Let $ W_{1},W_{2},... $ be the waiting times in a Poisson process {$ X(t); t \ge 0 $} of rate $ \lambda$. Independent of the process, let $Z_{1},Z_{2},...$ be iid RVs with common pdf f(x) where 0 < x < $\infty$. Determine $Pr[Z > z]$, where Z = min{$ W_{1}+Z_{1},W_{2}+Z_{2},... $}.

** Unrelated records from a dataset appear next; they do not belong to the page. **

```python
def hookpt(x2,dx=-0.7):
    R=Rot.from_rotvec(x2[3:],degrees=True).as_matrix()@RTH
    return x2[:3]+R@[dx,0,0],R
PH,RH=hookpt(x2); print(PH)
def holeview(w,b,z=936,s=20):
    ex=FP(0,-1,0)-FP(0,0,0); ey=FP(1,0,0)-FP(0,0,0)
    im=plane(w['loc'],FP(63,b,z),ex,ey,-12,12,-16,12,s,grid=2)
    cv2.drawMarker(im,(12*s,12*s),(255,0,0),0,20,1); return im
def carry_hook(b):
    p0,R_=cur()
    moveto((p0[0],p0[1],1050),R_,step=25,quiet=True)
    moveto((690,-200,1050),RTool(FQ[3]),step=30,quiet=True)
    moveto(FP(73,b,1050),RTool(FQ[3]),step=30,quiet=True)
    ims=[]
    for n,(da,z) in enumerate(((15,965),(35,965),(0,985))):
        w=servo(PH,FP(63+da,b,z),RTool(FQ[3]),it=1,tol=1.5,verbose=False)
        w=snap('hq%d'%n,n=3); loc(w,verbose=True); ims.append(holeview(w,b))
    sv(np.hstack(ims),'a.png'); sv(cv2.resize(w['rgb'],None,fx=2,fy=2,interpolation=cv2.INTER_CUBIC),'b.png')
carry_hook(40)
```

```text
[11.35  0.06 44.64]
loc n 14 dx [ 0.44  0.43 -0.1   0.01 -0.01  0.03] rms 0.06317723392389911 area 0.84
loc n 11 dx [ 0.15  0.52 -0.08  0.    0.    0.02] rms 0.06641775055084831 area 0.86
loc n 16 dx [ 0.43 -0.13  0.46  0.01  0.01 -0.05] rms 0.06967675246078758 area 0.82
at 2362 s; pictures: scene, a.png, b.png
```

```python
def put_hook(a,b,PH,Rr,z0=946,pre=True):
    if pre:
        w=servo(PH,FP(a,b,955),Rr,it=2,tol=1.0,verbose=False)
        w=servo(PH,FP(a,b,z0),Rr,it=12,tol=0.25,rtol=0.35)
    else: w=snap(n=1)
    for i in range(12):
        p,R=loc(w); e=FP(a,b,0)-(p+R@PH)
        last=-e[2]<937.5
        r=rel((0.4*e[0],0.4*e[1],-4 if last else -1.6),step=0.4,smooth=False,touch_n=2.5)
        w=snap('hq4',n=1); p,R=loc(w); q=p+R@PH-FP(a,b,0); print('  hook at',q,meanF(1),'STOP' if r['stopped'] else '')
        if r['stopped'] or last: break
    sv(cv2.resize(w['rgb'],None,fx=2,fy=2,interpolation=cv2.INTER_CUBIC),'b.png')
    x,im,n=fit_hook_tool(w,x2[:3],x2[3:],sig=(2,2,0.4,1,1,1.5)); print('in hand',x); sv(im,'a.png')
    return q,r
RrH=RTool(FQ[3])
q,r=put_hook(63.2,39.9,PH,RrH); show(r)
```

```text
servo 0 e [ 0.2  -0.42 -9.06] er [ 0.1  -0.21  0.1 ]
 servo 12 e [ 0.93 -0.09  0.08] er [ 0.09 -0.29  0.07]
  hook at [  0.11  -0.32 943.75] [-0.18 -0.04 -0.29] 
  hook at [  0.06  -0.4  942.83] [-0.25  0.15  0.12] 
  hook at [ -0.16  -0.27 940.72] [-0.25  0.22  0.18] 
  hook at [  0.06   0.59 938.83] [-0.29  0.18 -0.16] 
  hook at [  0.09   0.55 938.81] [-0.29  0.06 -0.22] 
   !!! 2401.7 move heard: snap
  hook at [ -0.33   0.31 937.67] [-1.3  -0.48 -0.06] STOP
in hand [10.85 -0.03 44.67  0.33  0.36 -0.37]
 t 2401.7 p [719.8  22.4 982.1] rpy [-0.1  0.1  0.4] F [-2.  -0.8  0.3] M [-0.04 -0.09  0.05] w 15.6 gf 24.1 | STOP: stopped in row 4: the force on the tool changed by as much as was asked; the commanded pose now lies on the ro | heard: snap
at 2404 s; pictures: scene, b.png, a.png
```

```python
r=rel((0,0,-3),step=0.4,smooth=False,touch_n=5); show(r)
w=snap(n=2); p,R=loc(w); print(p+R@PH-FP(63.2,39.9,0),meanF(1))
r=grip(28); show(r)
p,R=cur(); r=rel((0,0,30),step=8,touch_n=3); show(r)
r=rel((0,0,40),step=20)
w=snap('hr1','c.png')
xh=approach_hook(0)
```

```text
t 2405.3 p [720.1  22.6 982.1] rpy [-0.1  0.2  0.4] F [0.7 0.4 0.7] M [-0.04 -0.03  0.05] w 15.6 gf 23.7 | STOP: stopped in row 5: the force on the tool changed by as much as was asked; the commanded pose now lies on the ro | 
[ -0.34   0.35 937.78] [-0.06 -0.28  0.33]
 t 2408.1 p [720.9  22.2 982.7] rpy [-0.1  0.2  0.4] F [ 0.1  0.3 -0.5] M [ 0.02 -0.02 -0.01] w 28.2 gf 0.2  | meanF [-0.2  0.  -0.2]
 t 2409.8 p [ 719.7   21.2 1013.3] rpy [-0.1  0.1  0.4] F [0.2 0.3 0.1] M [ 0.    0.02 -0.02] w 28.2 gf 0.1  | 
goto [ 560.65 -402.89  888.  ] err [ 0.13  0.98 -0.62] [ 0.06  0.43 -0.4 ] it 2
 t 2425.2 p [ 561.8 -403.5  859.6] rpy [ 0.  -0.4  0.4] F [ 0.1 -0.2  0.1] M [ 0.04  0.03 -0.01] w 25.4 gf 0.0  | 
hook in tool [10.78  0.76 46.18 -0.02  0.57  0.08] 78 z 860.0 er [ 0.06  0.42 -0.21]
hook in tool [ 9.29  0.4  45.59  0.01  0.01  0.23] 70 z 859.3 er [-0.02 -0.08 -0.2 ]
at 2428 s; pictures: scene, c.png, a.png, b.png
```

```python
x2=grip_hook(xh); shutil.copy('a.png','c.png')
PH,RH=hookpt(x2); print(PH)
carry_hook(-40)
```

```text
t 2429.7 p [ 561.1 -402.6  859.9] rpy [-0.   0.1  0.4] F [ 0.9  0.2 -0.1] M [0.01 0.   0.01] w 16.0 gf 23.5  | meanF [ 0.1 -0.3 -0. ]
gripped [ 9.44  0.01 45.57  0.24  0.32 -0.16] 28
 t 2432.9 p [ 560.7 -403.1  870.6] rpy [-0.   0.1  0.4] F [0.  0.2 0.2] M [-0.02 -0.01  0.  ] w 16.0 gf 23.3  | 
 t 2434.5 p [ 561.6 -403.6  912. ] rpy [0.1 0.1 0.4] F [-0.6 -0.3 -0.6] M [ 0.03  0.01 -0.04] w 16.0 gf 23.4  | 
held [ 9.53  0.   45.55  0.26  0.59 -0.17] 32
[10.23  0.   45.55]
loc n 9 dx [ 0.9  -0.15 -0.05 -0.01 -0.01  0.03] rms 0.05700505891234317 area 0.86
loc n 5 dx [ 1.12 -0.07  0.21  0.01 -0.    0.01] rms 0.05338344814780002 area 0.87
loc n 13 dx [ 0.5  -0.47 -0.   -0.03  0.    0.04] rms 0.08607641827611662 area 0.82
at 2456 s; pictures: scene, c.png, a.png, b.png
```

So far I have: Pr[Z>z] = $ Pr[W_{1}+Z_{1} >z, W_{2}+Z_{2} >z,... ] = Pr[W_{1}+Z_{1} >z]Pr[W_{2}+Z_{2} >z]... $

For a particular probability $ Pr[W_{k} +Z_{k} > z] $ the wait time can be interpreted as a uniform distribution $U$ distributed over $(0,z]$.
$ Pr[W_{k} +Z_{k} > z] \\ = \int_{0}^{\infty}Pr[U_{k} +Z_{k} > z |U_{k}=u]Pr[U_{k}=u]du \\ = \int_{0}^{z}Pr[Z_{k} > z-u] \frac{du}{z} \\ = \frac{1}{z} \int_{0}^{z} 1 - Pr[Z_{k} \le z-u] du \\ = \frac{1}{z} \int_{0}^{z} 1 - F_{Z}(z-u) du $

Where $ f(z) = \frac{d}{dz} F_{Z}(z)$

This seems to technically be an answer, but I'm getting the feeling I should be able to simply this down to an actual value with parameters in it.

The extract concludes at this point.